Whether it is through a process of stitching, drawing or glass blowing; the body and its myriad of imperfections are mirrored in the wonky, the awkward and asymmetrical. While each artist has often worked on a larger scale, their respective work has remained tied to the intimacy of the handmade.  Within the exhibition Jonathan Baldock will present a carpeted installation including domestically scaled figurative sculptures. The artist's recent work has focused on a highly stylised articulation of the human body, combining Modernist and folkloric motifs. The artist's cast of enigmatic sculptures and constructed objects are like characters from an imagined theatrical production. With their distended anthropomorphism and their frequent use of bright colours and soft materials, Baldock's sculptures are luxuriant and sensual, yet these sensibilities remain tempered by qualities that resist easy assimilation. 

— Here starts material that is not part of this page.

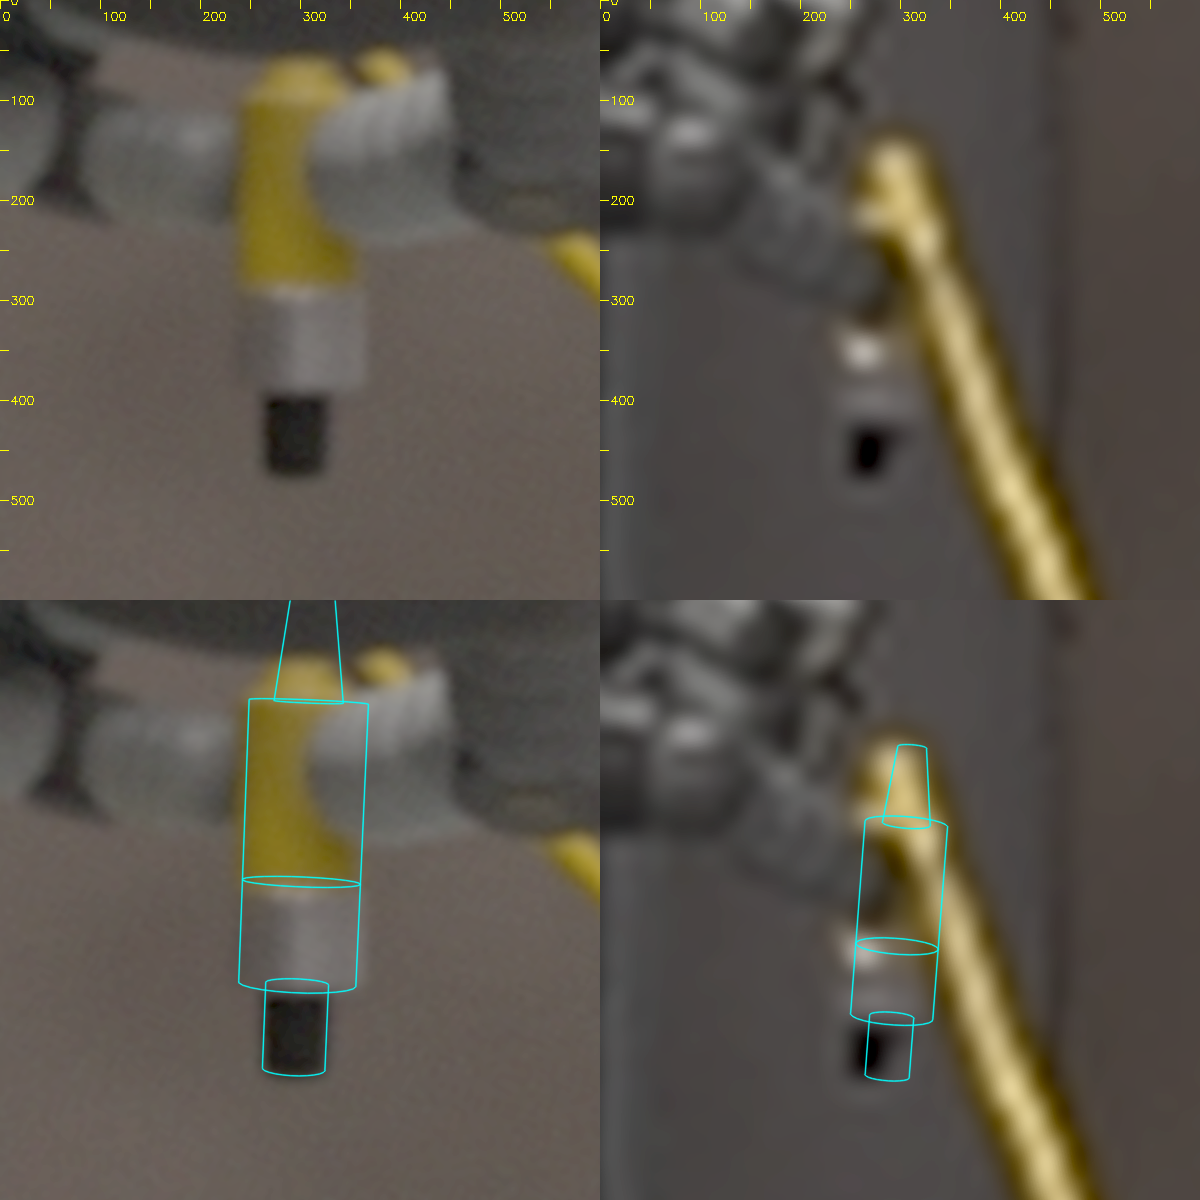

Nicholas Pope, working with master glass maker James Maskrey, has made a new series of 14 glass chalices inspired by the Seven Virtues and Seven Deadly Sins. Made over a six month period at the National Glass Centre in 2015, this commission is the first time Pope has worked with glass. Working from the artist's original drawings, the glass chalices translate mark making into glass blowing, manifesting a complex relationship between artist and maker. Maskrey, a glass maker with over 25 years experience, noted that the commission was one of his most technically demanding projects to date. With the drawings displayed alongside the chalices, audiences are offered a unique opportunity to see this translation in proximity. To accompany the exhibition, Pope's 'Yahweh and the Seraphim' (1995) will be presented in the UK for the first time at Sunderland Minster. Last displayed at the Stedelijk Museum in Holland, the sculpture articulates Pope's theological interests, leading on from the artist's recent installation of 'Apostles Speaking in Tongues' at Salisbury Cathedral in 2014. 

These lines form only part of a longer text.